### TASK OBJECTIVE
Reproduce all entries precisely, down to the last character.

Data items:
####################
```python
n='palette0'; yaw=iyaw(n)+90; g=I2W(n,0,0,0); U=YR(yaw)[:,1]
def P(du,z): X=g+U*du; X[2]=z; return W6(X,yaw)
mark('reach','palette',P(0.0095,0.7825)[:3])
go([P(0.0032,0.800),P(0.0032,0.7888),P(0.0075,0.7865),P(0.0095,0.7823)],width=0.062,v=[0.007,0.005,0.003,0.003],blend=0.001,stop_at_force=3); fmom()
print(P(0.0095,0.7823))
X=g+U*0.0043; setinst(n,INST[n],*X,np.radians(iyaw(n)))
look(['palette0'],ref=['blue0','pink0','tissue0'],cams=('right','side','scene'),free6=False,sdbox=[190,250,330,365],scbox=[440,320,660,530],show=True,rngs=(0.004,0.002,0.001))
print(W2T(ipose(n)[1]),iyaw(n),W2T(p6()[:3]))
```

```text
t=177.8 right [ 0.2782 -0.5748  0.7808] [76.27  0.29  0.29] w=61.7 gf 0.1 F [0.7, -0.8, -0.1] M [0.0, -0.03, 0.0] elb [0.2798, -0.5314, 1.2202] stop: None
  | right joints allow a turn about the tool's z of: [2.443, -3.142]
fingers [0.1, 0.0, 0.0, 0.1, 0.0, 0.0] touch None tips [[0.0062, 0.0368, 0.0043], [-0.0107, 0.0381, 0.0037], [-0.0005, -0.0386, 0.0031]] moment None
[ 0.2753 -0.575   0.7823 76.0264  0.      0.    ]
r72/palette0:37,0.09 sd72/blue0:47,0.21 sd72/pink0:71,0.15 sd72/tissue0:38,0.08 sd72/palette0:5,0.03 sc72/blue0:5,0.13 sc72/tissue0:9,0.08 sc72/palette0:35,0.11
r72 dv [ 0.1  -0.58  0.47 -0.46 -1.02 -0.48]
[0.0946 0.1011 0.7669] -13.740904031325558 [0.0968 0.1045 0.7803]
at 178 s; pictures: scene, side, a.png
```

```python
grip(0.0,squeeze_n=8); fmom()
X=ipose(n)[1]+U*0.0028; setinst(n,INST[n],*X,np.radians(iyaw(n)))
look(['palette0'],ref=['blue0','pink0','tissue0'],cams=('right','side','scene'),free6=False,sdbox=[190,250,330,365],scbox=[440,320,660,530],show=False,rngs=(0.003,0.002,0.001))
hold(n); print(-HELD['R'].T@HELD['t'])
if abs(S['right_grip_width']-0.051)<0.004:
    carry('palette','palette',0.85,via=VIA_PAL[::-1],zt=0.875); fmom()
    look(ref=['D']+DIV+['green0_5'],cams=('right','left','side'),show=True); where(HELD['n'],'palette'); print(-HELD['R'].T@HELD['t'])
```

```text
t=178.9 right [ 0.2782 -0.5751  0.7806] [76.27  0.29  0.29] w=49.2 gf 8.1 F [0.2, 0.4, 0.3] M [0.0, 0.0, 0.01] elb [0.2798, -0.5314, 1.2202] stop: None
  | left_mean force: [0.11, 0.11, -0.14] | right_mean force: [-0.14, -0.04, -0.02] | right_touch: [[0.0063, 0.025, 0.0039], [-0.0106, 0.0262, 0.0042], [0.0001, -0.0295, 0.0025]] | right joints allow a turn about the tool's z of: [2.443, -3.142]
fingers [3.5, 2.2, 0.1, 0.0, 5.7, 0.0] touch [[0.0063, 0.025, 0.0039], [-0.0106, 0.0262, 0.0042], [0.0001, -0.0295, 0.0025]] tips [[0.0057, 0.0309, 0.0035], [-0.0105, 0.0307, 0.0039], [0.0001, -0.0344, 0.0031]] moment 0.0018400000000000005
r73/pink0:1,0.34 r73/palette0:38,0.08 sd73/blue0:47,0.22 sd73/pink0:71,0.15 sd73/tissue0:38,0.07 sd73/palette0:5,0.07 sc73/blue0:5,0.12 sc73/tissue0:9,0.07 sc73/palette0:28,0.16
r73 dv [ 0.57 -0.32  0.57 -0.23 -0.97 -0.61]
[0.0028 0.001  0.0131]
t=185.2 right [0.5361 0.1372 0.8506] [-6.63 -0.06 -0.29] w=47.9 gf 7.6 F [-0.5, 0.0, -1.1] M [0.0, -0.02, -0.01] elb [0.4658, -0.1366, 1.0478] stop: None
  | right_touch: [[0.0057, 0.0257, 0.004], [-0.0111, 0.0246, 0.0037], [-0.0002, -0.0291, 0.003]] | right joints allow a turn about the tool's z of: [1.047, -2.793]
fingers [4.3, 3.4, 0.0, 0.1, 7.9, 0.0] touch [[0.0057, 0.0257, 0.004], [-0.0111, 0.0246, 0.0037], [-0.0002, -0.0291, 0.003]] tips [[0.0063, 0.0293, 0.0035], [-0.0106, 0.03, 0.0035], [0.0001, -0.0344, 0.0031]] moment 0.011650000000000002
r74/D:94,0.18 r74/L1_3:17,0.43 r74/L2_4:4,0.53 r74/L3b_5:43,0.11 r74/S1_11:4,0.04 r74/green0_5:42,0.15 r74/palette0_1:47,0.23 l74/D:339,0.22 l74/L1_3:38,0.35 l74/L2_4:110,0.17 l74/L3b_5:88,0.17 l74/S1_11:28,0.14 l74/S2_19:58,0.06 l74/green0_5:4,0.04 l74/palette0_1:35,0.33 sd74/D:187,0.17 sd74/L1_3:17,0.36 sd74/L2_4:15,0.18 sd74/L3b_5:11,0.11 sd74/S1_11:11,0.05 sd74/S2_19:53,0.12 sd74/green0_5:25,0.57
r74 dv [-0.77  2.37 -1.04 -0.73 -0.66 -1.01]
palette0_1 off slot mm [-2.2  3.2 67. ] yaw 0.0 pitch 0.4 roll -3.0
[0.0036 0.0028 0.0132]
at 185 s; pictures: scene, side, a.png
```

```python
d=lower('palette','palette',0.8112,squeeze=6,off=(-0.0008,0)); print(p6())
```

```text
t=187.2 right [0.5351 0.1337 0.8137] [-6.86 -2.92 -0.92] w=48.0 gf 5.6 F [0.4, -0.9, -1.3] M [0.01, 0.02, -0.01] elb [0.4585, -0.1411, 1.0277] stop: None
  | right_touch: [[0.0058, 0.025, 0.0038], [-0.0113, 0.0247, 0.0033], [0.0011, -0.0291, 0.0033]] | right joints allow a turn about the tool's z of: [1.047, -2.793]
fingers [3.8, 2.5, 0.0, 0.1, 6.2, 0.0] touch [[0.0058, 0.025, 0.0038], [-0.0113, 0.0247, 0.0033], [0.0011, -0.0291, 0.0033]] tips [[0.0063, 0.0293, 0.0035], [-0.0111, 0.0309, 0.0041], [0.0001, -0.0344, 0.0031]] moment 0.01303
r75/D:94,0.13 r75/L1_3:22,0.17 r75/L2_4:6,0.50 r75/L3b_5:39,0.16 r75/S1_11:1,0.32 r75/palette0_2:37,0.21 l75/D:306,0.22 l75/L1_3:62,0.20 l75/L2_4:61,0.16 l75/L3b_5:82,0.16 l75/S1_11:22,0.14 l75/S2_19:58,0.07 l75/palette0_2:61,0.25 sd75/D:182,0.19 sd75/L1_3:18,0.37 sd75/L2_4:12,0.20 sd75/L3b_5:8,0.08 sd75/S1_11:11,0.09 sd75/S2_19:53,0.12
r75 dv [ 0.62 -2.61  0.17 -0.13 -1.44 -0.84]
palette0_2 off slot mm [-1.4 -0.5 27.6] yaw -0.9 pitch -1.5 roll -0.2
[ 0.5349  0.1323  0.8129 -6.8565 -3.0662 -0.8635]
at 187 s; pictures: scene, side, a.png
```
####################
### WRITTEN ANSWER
```python
n='palette0'; yaw=iyaw(n)+90; g=I2W(n,0,0,0); U=YR(yaw)[:,1]
def P(du,z): X=g+U*du; X[2]=z; return W6(X,yaw)
mark('reach','palette',P(0.0095,0.7825)[:3])
go([P(0.0032,0.800),P(0.0032,0.7888),P(0.0075,0.7865),P(0.0095,0.7823)],width=0.062,v=[0.007,0.005,0.003,0.003],blend=0.001,stop_at_force=3); fmom()
print(P(0.0095,0.7823))
X=g+U*0.0043; setinst(n,INST[n],*X,np.radians(iyaw(n)))
look(['palette0'],ref=['blue0','pink0','tissue0'],cams=('right','side','scene'),free6=False,sdbox=[190,250,330,365],scbox=[440,320,660,530],show=True,rngs=(0.004,0.002,0.001))
print(W2T(ipose(n)[1]),iyaw(n),W2T(p6()[:3]))
```

```text
t=177.8 right [ 0.2782 -0.5748  0.7808] [76.27  0.29  0.29] w=61.7 gf 0.1 F [0.7, -0.8, -0.1] M [0.0, -0.03, 0.0] elb [0.2798, -0.5314, 1.2202] stop: None
  | right joints allow a turn about the tool's z of: [2.443, -3.142]
fingers [0.1, 0.0, 0.0, 0.1, 0.0, 0.0] touch None tips [[0.0062, 0.0368, 0.0043], [-0.0107, 0.0381, 0.0037], [-0.0005, -0.0386, 0.0031]] moment None
[ 0.2753 -0.575   0.7823 76.0264  0.      0.    ]
r72/palette0:37,0.09 sd72/blue0:47,0.21 sd72/pink0:71,0.15 sd72/tissue0:38,0.08 sd72/palette0:5,0.03 sc72/blue0:5,0.13 sc72/tissue0:9,0.08 sc72/palette0:35,0.11
r72 dv [ 0.1  -0.58  0.47 -0.46 -1.02 -0.48]
[0.0946 0.1011 0.7669] -13.740904031325558 [0.0968 0.1045 0.7803]
at 178 s; pictures: scene, side, a.png
```

```python
grip(0.0,squeeze_n=8); fmom()
X=ipose(n)[1]+U*0.0028; setinst(n,INST[n],*X,np.radians(iyaw(n)))
look(['palette0'],ref=['blue0','pink0','tissue0'],cams=('right','side','scene'),free6=False,sdbox=[190,250,330,365],scbox=[440,320,660,530],show=False,rngs=(0.003,0.002,0.001))
hold(n); print(-HELD['R'].T@HELD['t'])
if abs(S['right_grip_width']-0.051)<0.004:
    carry('palette','palette',0.85,via=VIA_PAL[::-1],zt=0.875); fmom()
    look(ref=['D']+DIV+['green0_5'],cams=('right','left','side'),show=True); where(HELD['n'],'palette'); print(-HELD['R'].T@HELD['t'])
```

```text
t=178.9 right [ 0.2782 -0.5751  0.7806] [76.27  0.29  0.29] w=49.2 gf 8.1 F [0.2, 0.4, 0.3] M [0.0, 0.0, 0.01] elb [0.2798, -0.5314, 1.2202] stop: None
  | left_mean force: [0.11, 0.11, -0.14] | right_mean force: [-0.14, -0.04, -0.02] | right_touch: [[0.0063, 0.025, 0.0039], [-0.0106, 0.0262, 0.0042], [0.0001, -0.0295, 0.0025]] | right joints allow a turn about the tool's z of: [2.443, -3.142]
fingers [3.5, 2.2, 0.1, 0.0, 5.7, 0.0] touch [[0.0063, 0.025, 0.0039], [-0.0106, 0.0262, 0.0042], [0.0001, -0.0295, 0.0025]] tips [[0.0057, 0.0309, 0.0035], [-0.0105, 0.0307, 0.0039], [0.0001, -0.0344, 0.0031]] moment 0.0018400000000000005
r73/pink0:1,0.34 r73/palette0:38,0.08 sd73/blue0:47,0.22 sd73/pink0:71,0.15 sd73/tissue0:38,0.07 sd73/palette0:5,0.07 sc73/blue0:5,0.12 sc73/tissue0:9,0.07 sc73/palette0:28,0.16
r73 dv [ 0.57 -0.32  0.57 -0.23 -0.97 -0.61]
[0.0028 0.001  0.0131]
t=185.2 right [0.5361 0.1372 0.8506] [-6.63 -0.06 -0.29] w=47.9 gf 7.6 F [-0.5, 0.0, -1.1] M [0.0, -0.02, -0.01] elb [0.4658, -0.1366, 1.0478] stop: None
  | right_touch: [[0.0057, 0.0257, 0.004], [-0.0111, 0.0246, 0.0037], [-0.0002, -0.0291, 0.003]] | right joints allow a turn about the tool's z of: [1.047, -2.793]
fingers [4.3, 3.4, 0.0, 0.1, 7.9, 0.0] touch [[0.0057, 0.0257, 0.004], [-0.0111, 0.0246, 0.0037], [-0.0002, -0.0291, 0.003]] tips [[0.0063, 0.0293, 0.0035], [-0.0106, 0.03, 0.0035], [0.0001, -0.0344, 0.0031]] moment 0.011650000000000002
r74/D:94,0.18 r74/L1_3:17,0.43 r74/L2_4:4,0.53 r74/L3b_5:43,0.11 r74/S1_11:4,0.04 r74/green0_5:42,0.15 r74/palette0_1:47,0.23 l74/D:339,0.22 l74/L1_3:38,0.35 l74/L2_4:110,0.17 l74/L3b_5:88,0.17 l74/S1_11:28,0.14 l74/S2_19:58,0.06 l74/green0_5:4,0.04 l74/palette0_1:35,0.33 sd74/D:187,0.17 sd74/L1_3:17,0.36 sd74/L2_4:15,0.18 sd74/L3b_5:11,0.11 sd74/S1_11:11,0.05 sd74/S2_19:53,0.12 sd74/green0_5:25,0.57
r74 dv [-0.77  2.37 -1.04 -0.73 -0.66 -1.01]
palette0_1 off slot mm [-2.2  3.2 67. ] yaw 0.0 pitch 0.4 roll -3.0
[0.0036 0.0028 0.0132]
at 185 s; pictures: scene, side, a.png
```

```python
d=lower('palette','palette',0.8112,squeeze=6,off=(-0.0008,0)); print(p6())
```

```text
t=187.2 right [0.5351 0.1337 0.8137] [-6.86 -2.92 -0.92] w=48.0 gf 5.6 F [0.4, -0.9, -1.3] M [0.01, 0.02, -0.01] elb [0.4585, -0.1411, 1.0277] stop: None
  | right_touch: [[0.0058, 0.025, 0.0038], [-0.0113, 0.0247, 0.0033], [0.0011, -0.0291, 0.0033]] | right joints allow a turn about the tool's z of: [1.047, -2.793]
fingers [3.8, 2.5, 0.0, 0.1, 6.2, 0.0] touch [[0.0058, 0.025, 0.0038], [-0.0113, 0.0247, 0.0033], [0.0011, -0.0291, 0.0033]] tips [[0.0063, 0.0293, 0.0035], [-0.0111, 0.0309, 0.0041], [0.0001, -0.0344, 0.0031]] moment 0.01303
r75/D:94,0.13 r75/L1_3:22,0.17 r75/L2_4:6,0.50 r75/L3b_5:39,0.16 r75/S1_11:1,0.32 r75/palette0_2:37,0.21 l75/D:306,0.22 l75/L1_3:62,0.20 l75/L2_4:61,0.16 l75/L3b_5:82,0.16 l75/S1_11:22,0.14 l75/S2_19:58,0.07 l75/palette0_2:61,0.25 sd75/D:182,0.19 sd75/L1_3:18,0.37 sd75/L2_4:12,0.20 sd75/L3b_5:8,0.08 sd75/S1_11:11,0.09 sd75/S2_19:53,0.12
r75 dv [ 0.62 -2.61  0.17 -0.13 -1.44 -0.84]
palette0_2 off slot mm [-1.4 -0.5 27.6] yaw -0.9 pitch -1.5 roll -0.2
[ 0.5349  0.1323  0.8129 -6.8565 -3.0662 -0.8635]
at 187 s; pictures: scene, side, a.png
```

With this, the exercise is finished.